World / The Man Using Sports to Fight Israeli War Crimes Jibril Rajoub, the head of the Palestine Olympic Committee, says sports can be a nonviolent tool to resist occupation.

Jibril Rajoub, head of the Palestine Olympic Committee, sits for an interview in Paris on July 27, 2024.

(Thibaud Moritz / AFP via Getty Images)

Paris—Jibril Rajoub, the 71-year-old head of the Palestine Olympic Committee, has been fighting the Israeli Occupation for almost 60 years. He told us that he started after Israel imprisoned him at age 14 for attempting to help Egyptian military members flee Israeli capture. As a teenager in prison, Rajoub was recruited to the Palestinian political and military resistance organization Fatah, also known as Palestinian National Liberation Movement. Rajoub, in total, has spent almost two decades in Israeli prisons. In 1985, Israel freed him as part of a hostage exchange, but Israel arrested him soon after and placed him in solitary confinement, where he almost died during a 30-day hunger strike.

Rajoub’s long career in both Palestinian politics and athletics has earned him many enemies. Fifty-four years ago, as part of the PNLM, he threw a grenade at a bus and was sentenced to life in an Israeli prison (emerging only after the aforementioned prisoner exchange). He is often referred to in the Israeli press as “convicted terrorist Jibril Rajoub.”

He continues to resist the Israeli state, but for the last almost two decades, he has done so through sports. His political and military opponents accuse him of using sports to promote “violence and hatred”—a charge he vociferously denies. By supporting athletes who refuse to play Israeli competitors on political grounds and calling for sporting bans of Israel, he has also faced charges and investigations into his conduct by international sports federations. Yet, while he walks now with weariness, he is still standing.

“Sport today is a global language,” he told us. “I have spent 17 years in Israeli jails, which was worse than the Bastille. But in spite of that, I don’t want to cause suffering to anyone, no matter who he is and where he is coming from. I do believe that using sport, using athletes as an asset in our resistance and in our struggle, is very effective.

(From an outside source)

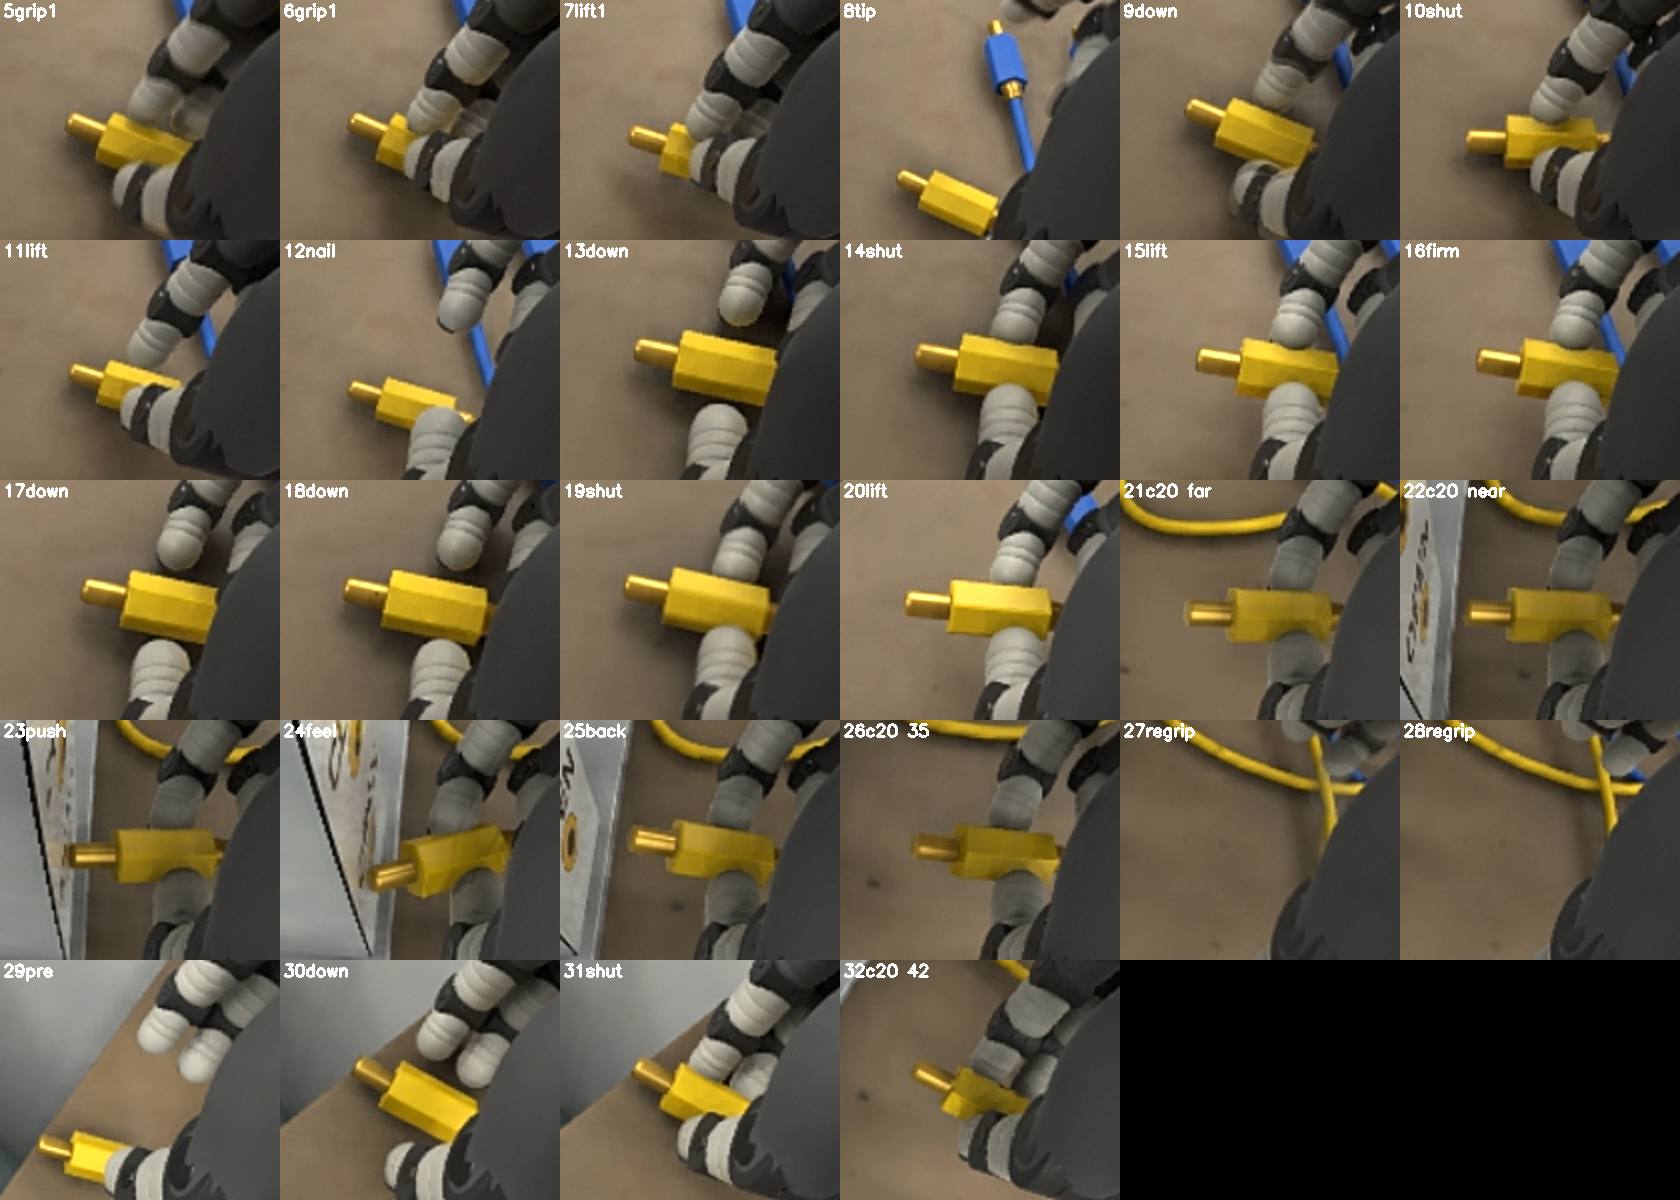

And even here in France, the way that we were received, and all over the world, is encouraging me and motivating me to continue this path. A peaceful, nonviolent tool: sport.”

Rajoub said these words wearing a rumpled suit, sitting slightly slouched in a bar booth at Paris’s Hyatt Regency at 10 pm. The hotel was an Olympic hub, with officials and the press scurrying around. Amid the hyper, happy chatter around us, he is deliberate in his speech, slow in his cadence: tired but resolute.

Rajoub wants sports to show the world the resilience of Palestine and how Israeli occupation has warped even something as commonplace as organized athletics. He has long campaigned to bar Israel from the Olympics and World Cup—or, as he put it, to give them “a red card”—because of their violations of the Olympic Charter and FIFA resolutions against apartheid in sports. He said, “It’s not a political issue for me. It’s a moral issue. It’s a legal issue. It’s an ethical issue.”